Ses habitants pouvaient profiter de ses théâtres, cliniques, bars, magasins et centres résidentiels ouverts aux classes aisée et moyenne.

Alors que l'éruption du Vésuve, en 79 après J.-C., devait détruire toute vie à Pompéi, les victimes ne furent pas aussi nombreuses que le veut la croyance populaire.

Par chance, un séisme survenu un peu avant incita la plupart des habitants de la ville à fuir leurs maisons, ce qui réduisit les pertes en vie humaine à environ le quart de la population.

Aujourd'hui, la magie de Pompéi est de nous faire remonter le temps jusqu'au passé illustre de cette cité.

Archéologie à Pompéi

La ville est enfermée dans une enceinte, construite au Ve s. avant J.-C., réparée plusieurs fois jusqu'au Ier s. avant J.-C., et qui a la forme d'une ellipse ; elle comprend le noyau osque ancien, autour du forum, avec des rues dont l'irrégularité ne fut jamais complètement rectifiée, et les quartiers hellénistiques, organisés autour de deux rues est-ouest (rue de Nola et rue de l'Abondance), que recoupent perpendiculairement trois rues principales nord-sud.

Le forum, place rectangulaire, entoure le temple de Jupiter, devenu pour les Romains le Capitole, et jouxte le temple d'Apollon ; autour s'alignent les principaux bâtiments publics : basilique judiciaire, curie, marché, édifice construit par une certaine Eumachia pour les foulons ; le temple de Vénus, protectrice de la ville, est au sud de la basilique.
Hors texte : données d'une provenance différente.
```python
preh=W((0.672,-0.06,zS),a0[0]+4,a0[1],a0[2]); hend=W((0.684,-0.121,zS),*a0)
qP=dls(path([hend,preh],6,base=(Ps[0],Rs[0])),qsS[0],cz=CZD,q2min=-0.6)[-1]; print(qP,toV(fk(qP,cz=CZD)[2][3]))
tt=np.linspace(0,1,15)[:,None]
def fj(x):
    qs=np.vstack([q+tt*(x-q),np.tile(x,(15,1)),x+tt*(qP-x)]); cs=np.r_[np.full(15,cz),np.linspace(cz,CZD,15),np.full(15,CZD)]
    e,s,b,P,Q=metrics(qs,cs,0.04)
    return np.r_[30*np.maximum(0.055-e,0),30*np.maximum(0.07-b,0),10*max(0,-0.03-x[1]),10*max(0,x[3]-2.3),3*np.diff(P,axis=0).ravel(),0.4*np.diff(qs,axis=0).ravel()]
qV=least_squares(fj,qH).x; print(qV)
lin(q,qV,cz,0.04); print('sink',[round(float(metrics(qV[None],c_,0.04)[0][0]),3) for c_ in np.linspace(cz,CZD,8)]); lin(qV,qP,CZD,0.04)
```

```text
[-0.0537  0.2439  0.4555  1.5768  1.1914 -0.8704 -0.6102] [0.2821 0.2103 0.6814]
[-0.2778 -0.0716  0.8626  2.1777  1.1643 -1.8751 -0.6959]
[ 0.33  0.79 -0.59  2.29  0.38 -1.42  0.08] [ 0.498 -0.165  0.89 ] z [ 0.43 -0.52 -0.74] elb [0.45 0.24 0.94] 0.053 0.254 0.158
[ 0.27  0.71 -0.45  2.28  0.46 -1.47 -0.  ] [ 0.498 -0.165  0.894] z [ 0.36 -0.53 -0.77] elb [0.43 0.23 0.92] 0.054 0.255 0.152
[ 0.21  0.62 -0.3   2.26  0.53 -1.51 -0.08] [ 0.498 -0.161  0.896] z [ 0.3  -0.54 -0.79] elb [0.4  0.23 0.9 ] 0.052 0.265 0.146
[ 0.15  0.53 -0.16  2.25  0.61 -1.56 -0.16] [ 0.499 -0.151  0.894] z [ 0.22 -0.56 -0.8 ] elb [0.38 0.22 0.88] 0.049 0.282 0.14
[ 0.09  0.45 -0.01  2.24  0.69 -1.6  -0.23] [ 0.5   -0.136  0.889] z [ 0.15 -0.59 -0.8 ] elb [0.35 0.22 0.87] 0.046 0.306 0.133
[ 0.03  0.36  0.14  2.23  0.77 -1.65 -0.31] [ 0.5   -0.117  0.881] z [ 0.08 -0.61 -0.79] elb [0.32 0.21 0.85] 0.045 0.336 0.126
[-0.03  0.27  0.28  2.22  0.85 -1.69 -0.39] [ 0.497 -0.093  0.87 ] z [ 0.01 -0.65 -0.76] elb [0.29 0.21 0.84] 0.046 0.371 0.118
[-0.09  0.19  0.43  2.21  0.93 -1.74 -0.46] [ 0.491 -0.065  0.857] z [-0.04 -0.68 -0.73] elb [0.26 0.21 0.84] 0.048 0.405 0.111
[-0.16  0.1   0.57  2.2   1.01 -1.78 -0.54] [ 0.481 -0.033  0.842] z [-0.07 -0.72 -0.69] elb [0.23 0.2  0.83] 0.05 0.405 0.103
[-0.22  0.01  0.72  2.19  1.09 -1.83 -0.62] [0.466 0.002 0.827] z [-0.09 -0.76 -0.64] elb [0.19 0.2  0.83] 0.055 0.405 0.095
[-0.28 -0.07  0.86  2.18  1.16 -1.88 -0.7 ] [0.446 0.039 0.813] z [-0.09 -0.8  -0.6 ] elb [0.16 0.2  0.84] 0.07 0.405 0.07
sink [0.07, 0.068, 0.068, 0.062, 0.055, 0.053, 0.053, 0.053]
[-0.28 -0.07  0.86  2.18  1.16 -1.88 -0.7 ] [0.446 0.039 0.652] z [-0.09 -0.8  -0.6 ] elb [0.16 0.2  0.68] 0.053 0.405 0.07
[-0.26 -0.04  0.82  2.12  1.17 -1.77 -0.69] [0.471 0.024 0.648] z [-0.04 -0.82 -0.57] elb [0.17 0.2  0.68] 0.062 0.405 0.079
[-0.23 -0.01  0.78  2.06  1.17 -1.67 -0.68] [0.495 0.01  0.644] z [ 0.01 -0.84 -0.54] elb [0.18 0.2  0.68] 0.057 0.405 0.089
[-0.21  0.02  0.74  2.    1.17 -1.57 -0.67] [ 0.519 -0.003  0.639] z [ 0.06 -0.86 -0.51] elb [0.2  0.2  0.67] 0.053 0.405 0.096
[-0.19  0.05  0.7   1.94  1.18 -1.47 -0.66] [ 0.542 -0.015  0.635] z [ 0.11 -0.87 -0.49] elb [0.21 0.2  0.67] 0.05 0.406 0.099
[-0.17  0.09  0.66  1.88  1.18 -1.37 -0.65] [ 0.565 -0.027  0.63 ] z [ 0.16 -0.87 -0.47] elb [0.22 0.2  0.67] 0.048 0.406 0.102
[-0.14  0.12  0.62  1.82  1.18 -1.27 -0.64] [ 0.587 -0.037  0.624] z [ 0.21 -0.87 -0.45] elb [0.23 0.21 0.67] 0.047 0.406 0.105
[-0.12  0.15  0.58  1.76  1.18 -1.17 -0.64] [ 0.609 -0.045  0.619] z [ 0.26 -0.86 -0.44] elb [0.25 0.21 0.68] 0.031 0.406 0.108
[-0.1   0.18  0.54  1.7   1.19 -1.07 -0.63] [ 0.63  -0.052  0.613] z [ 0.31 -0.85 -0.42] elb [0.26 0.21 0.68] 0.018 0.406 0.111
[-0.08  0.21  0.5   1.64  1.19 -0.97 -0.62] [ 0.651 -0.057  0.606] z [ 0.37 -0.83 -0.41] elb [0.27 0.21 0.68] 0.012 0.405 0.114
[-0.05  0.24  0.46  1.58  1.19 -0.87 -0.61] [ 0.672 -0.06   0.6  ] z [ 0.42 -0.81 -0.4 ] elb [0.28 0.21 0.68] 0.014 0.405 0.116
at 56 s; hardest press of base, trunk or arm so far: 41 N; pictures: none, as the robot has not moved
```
On trouve vers l'est le « forum triangulaire », ancien sanctuaire suburbain avec temple dorique ; le théâtre, l'Odéon et, plus tard, la caserne des gladiateurs et le temple, très fréquenté, d'Isis se sont installés dans ce secteur ; à l'époque impériale, Pompéi disposait de quatre thermes publics ; les plus importants sont les thermes centraux et de Stabies.